Muzani menegaskan bahwa pembahasan mengenai amandemen UUD 1945 belum masuk tahap mendalam. Ia mengakui diskusi memang berlangsung, namun belum sampai pada substansi atau rincian perubahan apa yang mungkin diajukan.
“Sempat disinggung, tapi belum, belum, belum mendalam,” katanya.

Lebih jauh, Muzani mengonfirmasi bahwa dirinya dan Prabowo sempat berinteraksi mengenai wacana tersebut, meski ia enggan merinci isi diskusi. Menurutnya, pembahasan serius baru akan dilakukan pada pertemuan resmi antara MPR RI dan Presiden.
“Ya, nanti kan MPR akan bertemu langsung dengan beliau secara resmi. Ini kan baru minum teh sore,” ujar Muzani sambil tersenyum.

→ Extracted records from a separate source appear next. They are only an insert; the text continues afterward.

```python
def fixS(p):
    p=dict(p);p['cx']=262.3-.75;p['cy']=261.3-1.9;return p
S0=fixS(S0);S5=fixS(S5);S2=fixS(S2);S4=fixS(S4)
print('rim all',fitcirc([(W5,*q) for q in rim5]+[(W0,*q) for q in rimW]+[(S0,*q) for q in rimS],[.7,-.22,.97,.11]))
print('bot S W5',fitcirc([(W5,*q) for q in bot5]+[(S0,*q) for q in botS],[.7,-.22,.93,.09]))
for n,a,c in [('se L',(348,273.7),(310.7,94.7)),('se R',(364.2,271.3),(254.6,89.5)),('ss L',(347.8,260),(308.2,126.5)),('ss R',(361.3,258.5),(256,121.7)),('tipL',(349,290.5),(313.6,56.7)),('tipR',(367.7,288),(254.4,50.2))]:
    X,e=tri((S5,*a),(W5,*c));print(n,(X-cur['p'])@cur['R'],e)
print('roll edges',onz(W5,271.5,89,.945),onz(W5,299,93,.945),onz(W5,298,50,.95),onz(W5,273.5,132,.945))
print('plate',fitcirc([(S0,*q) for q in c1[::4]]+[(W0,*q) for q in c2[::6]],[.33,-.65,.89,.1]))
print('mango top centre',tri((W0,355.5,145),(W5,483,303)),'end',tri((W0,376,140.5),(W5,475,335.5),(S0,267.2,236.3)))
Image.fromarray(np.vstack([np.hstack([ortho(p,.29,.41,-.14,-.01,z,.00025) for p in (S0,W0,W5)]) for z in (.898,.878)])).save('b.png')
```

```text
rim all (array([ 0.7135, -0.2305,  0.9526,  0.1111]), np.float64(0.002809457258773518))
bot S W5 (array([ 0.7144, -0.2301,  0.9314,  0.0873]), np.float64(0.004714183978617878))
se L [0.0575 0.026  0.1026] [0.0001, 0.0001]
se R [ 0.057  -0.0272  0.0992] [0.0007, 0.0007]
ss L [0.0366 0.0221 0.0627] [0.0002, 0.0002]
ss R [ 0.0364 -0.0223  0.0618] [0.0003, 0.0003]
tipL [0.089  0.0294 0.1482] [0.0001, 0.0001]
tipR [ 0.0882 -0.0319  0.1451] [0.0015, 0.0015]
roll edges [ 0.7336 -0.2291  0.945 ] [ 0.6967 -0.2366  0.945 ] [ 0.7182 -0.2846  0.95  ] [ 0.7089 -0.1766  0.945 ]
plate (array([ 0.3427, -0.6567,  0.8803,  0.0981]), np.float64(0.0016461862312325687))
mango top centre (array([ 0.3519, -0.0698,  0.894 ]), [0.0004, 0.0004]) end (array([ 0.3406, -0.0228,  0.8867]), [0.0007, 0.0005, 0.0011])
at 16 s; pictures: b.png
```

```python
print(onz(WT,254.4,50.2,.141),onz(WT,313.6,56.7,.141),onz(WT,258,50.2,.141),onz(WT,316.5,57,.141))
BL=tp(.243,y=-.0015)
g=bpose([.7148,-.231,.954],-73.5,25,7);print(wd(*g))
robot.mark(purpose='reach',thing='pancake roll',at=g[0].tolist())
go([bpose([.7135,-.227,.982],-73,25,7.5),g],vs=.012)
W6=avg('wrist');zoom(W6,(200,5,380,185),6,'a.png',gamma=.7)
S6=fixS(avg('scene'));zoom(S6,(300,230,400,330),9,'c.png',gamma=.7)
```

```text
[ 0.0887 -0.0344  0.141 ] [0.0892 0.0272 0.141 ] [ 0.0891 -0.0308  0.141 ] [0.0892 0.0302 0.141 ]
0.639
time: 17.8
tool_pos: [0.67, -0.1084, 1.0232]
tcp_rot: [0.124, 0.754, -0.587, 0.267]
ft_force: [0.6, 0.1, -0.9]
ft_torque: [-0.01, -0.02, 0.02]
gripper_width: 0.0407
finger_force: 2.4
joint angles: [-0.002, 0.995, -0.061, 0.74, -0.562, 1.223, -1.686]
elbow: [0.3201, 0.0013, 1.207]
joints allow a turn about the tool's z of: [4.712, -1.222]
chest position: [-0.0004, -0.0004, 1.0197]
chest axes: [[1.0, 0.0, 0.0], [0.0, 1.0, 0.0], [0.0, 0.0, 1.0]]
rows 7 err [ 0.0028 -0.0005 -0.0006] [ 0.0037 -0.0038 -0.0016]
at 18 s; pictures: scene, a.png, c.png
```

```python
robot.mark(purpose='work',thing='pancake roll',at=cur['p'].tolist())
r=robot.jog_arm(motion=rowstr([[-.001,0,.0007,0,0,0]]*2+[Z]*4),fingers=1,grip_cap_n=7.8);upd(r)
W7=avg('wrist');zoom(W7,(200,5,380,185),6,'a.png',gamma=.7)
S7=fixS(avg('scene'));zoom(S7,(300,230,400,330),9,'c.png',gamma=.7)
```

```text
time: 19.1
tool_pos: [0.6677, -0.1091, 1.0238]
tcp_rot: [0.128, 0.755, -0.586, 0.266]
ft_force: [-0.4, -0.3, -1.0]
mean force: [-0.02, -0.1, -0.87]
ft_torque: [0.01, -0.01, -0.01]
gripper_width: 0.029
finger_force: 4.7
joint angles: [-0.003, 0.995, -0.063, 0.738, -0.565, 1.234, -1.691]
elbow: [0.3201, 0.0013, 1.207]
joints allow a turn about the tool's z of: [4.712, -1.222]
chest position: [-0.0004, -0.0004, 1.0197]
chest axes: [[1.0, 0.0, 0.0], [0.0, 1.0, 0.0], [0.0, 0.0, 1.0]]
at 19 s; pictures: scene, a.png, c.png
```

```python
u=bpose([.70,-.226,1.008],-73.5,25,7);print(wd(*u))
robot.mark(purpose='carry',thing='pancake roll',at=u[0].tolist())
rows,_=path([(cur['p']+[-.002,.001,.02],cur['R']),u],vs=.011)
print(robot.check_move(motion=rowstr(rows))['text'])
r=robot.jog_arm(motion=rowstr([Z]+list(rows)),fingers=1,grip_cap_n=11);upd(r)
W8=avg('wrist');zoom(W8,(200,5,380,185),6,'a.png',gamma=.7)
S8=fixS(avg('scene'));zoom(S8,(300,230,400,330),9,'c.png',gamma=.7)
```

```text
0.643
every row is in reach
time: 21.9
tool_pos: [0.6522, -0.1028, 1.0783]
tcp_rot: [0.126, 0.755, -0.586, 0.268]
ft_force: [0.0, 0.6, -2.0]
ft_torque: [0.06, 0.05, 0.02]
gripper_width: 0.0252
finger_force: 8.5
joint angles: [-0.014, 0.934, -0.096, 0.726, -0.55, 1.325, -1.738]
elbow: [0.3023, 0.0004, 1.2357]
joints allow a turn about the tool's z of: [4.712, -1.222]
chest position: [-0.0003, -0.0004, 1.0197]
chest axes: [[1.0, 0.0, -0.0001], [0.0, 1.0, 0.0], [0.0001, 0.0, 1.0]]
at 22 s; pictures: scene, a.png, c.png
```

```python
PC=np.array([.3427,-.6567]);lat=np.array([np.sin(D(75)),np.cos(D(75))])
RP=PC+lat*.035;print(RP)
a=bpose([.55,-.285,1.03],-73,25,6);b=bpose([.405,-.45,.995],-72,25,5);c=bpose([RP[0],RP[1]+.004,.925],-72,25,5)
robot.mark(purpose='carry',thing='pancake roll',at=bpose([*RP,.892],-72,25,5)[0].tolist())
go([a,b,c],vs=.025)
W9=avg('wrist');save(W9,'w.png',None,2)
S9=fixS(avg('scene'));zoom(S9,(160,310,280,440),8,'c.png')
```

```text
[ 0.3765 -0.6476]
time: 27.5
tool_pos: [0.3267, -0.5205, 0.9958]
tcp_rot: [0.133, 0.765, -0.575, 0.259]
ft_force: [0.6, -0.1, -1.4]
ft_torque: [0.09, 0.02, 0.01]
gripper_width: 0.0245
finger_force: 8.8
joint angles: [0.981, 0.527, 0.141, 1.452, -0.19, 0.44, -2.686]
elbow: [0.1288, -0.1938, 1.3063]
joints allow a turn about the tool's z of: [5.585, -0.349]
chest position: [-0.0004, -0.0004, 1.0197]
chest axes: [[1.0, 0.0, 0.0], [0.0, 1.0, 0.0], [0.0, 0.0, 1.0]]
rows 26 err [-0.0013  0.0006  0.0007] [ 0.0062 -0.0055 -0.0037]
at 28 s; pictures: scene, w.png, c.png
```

Namun hingga kini, ia belum dapat memastikan waktu pelaksanaan pertemuan resmi itu. Muzani menuturkan bahwa agenda Presiden Prabowo sedang sangat padat, terlebih dengan kunjungan lapangan terkait penanganan bencana di sejumlah wilayah.
“Sedang dicarikan waktunya karena Presiden padat sekali jadwalnya,” tambahnya.
Wacana amandemen UUD 1945 dalam beberapa tahun terakhir kembali mencuat di ruang publik, terutama terkait penataan sistem ketatanegaraan. Namun sejauh ini, belum ada garis besar atau proposal resmi yang mengemuka. Pertemuan lanjutan antara MPR RI dan Presiden Prabowo dinilai akan menjadi momen penting untuk melihat apakah wacana tersebut akan bergerak ke tahap lebih konkret.